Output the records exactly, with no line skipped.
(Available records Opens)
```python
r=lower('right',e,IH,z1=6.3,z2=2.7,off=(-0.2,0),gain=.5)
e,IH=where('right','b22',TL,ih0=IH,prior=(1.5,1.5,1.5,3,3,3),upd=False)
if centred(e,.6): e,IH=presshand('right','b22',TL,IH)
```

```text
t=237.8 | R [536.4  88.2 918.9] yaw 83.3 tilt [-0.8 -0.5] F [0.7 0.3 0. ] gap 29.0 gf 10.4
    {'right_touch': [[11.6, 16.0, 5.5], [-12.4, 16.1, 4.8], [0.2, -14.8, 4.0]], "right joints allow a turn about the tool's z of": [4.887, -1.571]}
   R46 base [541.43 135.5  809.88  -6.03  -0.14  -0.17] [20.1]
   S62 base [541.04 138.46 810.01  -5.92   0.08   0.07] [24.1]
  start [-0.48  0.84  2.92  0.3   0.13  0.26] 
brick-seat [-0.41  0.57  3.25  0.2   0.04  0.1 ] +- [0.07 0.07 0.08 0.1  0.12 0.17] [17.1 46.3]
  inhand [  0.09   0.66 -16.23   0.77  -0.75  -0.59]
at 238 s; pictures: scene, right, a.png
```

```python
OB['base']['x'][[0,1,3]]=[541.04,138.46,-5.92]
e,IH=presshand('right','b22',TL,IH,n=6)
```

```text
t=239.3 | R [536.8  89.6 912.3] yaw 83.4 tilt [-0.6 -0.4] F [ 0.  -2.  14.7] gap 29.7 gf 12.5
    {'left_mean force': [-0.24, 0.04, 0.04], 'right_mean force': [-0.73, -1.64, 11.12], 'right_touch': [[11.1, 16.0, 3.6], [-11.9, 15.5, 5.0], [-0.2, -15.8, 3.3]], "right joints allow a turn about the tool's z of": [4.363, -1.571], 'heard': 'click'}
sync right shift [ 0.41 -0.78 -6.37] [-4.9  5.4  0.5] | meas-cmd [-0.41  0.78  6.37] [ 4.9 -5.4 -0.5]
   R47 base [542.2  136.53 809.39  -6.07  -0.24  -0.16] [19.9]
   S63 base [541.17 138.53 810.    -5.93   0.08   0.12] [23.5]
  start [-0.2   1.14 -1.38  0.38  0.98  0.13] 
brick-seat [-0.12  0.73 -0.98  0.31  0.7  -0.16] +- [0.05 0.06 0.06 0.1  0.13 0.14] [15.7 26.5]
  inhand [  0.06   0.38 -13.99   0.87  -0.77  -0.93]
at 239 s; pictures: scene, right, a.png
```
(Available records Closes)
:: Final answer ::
```python
r=lower('right',e,IH,z1=6.3,z2=2.7,off=(-0.2,0),gain=.5)
e,IH=where('right','b22',TL,ih0=IH,prior=(1.5,1.5,1.5,3,3,3),upd=False)
if centred(e,.6): e,IH=presshand('right','b22',TL,IH)
```

```text
t=237.8 | R [536.4  88.2 918.9] yaw 83.3 tilt [-0.8 -0.5] F [0.7 0.3 0. ] gap 29.0 gf 10.4
    {'right_touch': [[11.6, 16.0, 5.5], [-12.4, 16.1, 4.8], [0.2, -14.8, 4.0]], "right joints allow a turn about the tool's z of": [4.887, -1.571]}
   R46 base [541.43 135.5  809.88  -6.03  -0.14  -0.17] [20.1]
   S62 base [541.04 138.46 810.01  -5.92   0.08   0.07] [24.1]
  start [-0.48  0.84  2.92  0.3   0.13  0.26] 
brick-seat [-0.41  0.57  3.25  0.2   0.04  0.1 ] +- [0.07 0.07 0.08 0.1  0.12 0.17] [17.1 46.3]
  inhand [  0.09   0.66 -16.23   0.77  -0.75  -0.59]
at 238 s; pictures: scene, right, a.png
```

```python
OB['base']['x'][[0,1,3]]=[541.04,138.46,-5.92]
e,IH=presshand('right','b22',TL,IH,n=6)
```

```text
t=239.3 | R [536.8  89.6 912.3] yaw 83.4 tilt [-0.6 -0.4] F [ 0.  -2.  14.7] gap 29.7 gf 12.5
    {'left_mean force': [-0.24, 0.04, 0.04], 'right_mean force': [-0.73, -1.64, 11.12], 'right_touch': [[11.1, 16.0, 3.6], [-11.9, 15.5, 5.0], [-0.2, -15.8, 3.3]], "right joints allow a turn about the tool's z of": [4.363, -1.571], 'heard': 'click'}
sync right shift [ 0.41 -0.78 -6.37] [-4.9  5.4  0.5] | meas-cmd [-0.41  0.78  6.37] [ 4.9 -5.4 -0.5]
   R47 base [542.2  136.53 809.39  -6.07  -0.24  -0.16] [19.9]
   S63 base [541.17 138.53 810.    -5.93   0.08   0.12] [23.5]
  start [-0.2   1.14 -1.38  0.38  0.98  0.13] 
brick-seat [-0.12  0.73 -0.98  0.31  0.7  -0.16] +- [0.05 0.06 0.06 0.1  0.13 0.14] [15.7 26.5]
  inhand [  0.06   0.38 -13.99   0.87  -0.77  -0.93]
at 239 s; pictures: scene, right, a.png
```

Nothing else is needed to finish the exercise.